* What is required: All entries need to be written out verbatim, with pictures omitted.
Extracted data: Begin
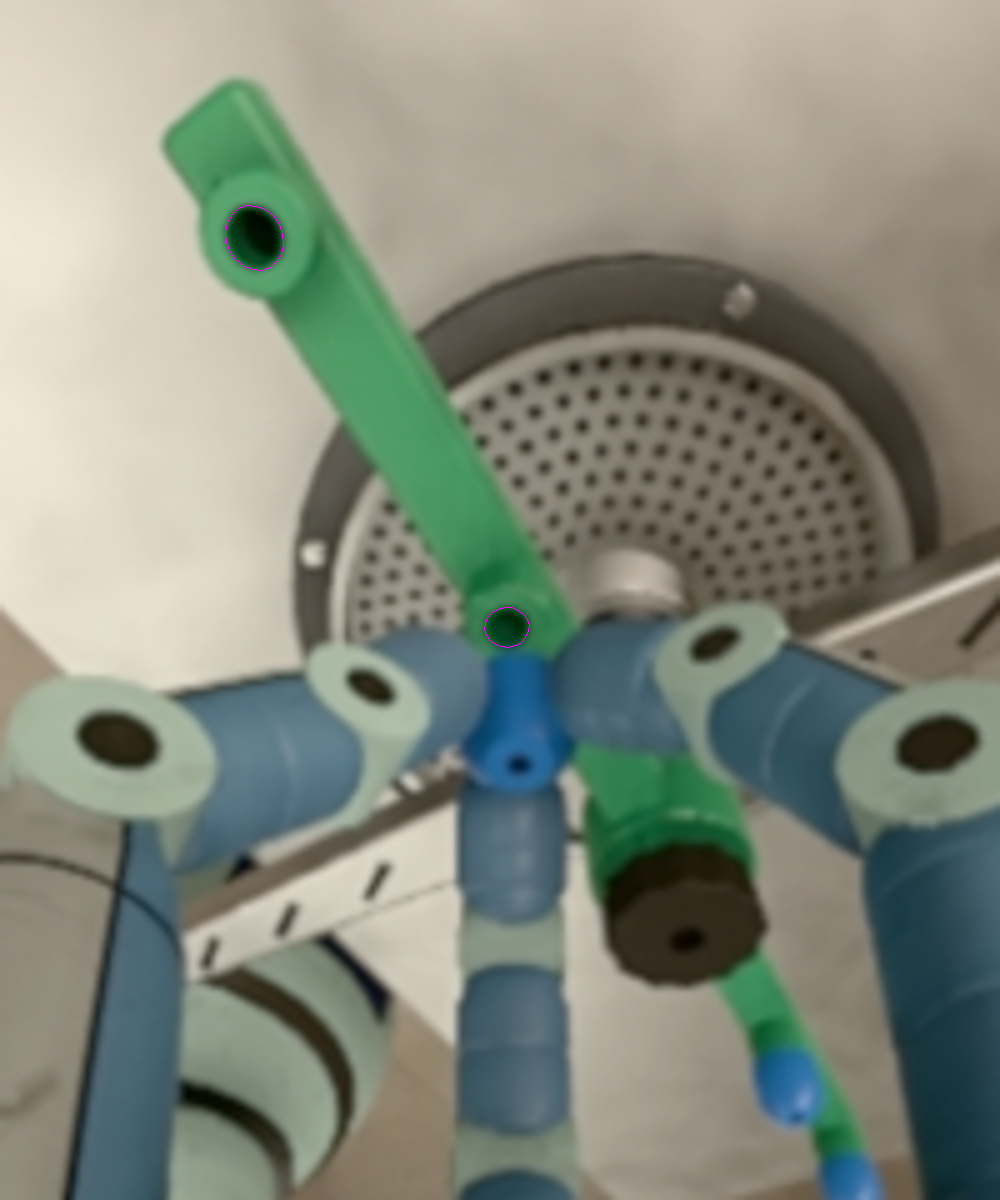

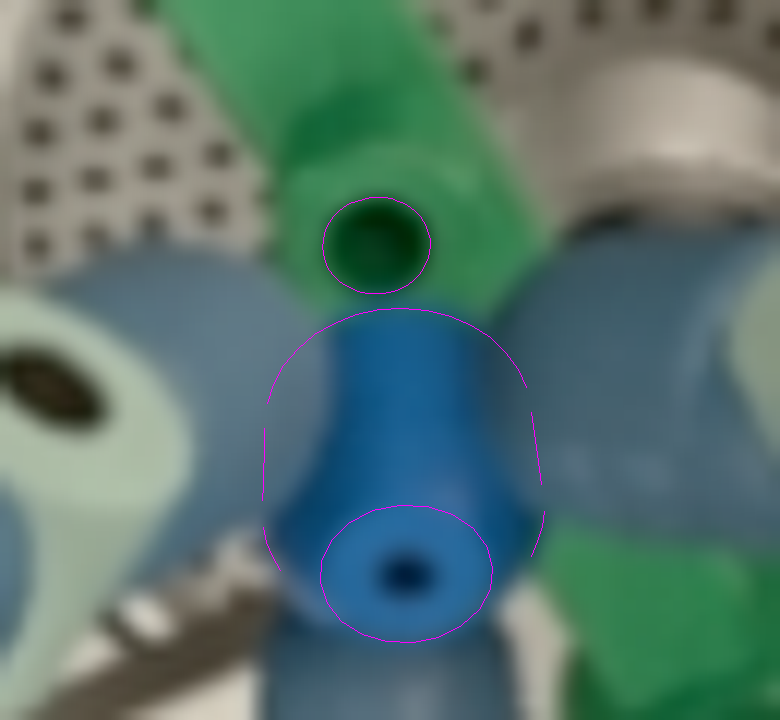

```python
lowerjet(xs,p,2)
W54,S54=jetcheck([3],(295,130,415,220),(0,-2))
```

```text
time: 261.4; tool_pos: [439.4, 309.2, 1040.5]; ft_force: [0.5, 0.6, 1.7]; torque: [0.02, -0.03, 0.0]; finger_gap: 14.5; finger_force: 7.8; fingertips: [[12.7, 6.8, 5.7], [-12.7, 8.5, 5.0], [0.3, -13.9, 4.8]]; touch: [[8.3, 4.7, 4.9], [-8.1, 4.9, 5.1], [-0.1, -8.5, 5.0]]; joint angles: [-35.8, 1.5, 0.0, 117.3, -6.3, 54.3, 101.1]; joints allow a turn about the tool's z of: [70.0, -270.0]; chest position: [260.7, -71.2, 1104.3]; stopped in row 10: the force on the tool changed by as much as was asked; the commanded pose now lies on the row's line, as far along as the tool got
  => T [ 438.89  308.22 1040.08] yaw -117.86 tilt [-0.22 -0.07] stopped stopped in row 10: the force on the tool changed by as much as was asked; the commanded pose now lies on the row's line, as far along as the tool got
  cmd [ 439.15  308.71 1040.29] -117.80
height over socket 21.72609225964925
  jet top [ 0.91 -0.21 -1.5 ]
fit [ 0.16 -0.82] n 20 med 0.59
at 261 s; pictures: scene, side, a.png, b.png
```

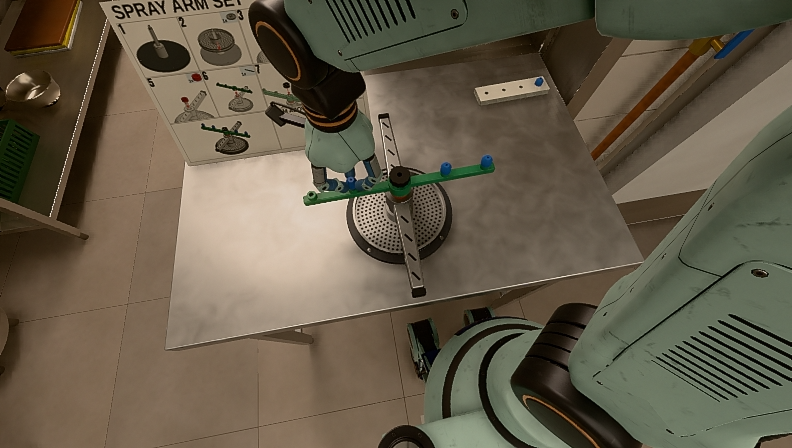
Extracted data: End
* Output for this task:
```python
lowerjet(xs,p,2)
W54,S54=jetcheck([3],(295,130,415,220),(0,-2))
```

```text
time: 261.4; tool_pos: [439.4, 309.2, 1040.5]; ft_force: [0.5, 0.6, 1.7]; torque: [0.02, -0.03, 0.0]; finger_gap: 14.5; finger_force: 7.8; fingertips: [[12.7, 6.8, 5.7], [-12.7, 8.5, 5.0], [0.3, -13.9, 4.8]]; touch: [[8.3, 4.7, 4.9], [-8.1, 4.9, 5.1], [-0.1, -8.5, 5.0]]; joint angles: [-35.8, 1.5, 0.0, 117.3, -6.3, 54.3, 101.1]; joints allow a turn about the tool's z of: [70.0, -270.0]; chest position: [260.7, -71.2, 1104.3]; stopped in row 10: the force on the tool changed by as much as was asked; the commanded pose now lies on the row's line, as far along as the tool got
  => T [ 438.89  308.22 1040.08] yaw -117.86 tilt [-0.22 -0.07] stopped stopped in row 10: the force on the tool changed by as much as was asked; the commanded pose now lies on the row's line, as far along as the tool got
  cmd [ 439.15  308.71 1040.29] -117.80
height over socket 21.72609225964925
  jet top [ 0.91 -0.21 -1.5 ]
fit [ 0.16 -0.82] n 20 med 0.59
at 261 s; pictures: scene, side, a.png, b.png
```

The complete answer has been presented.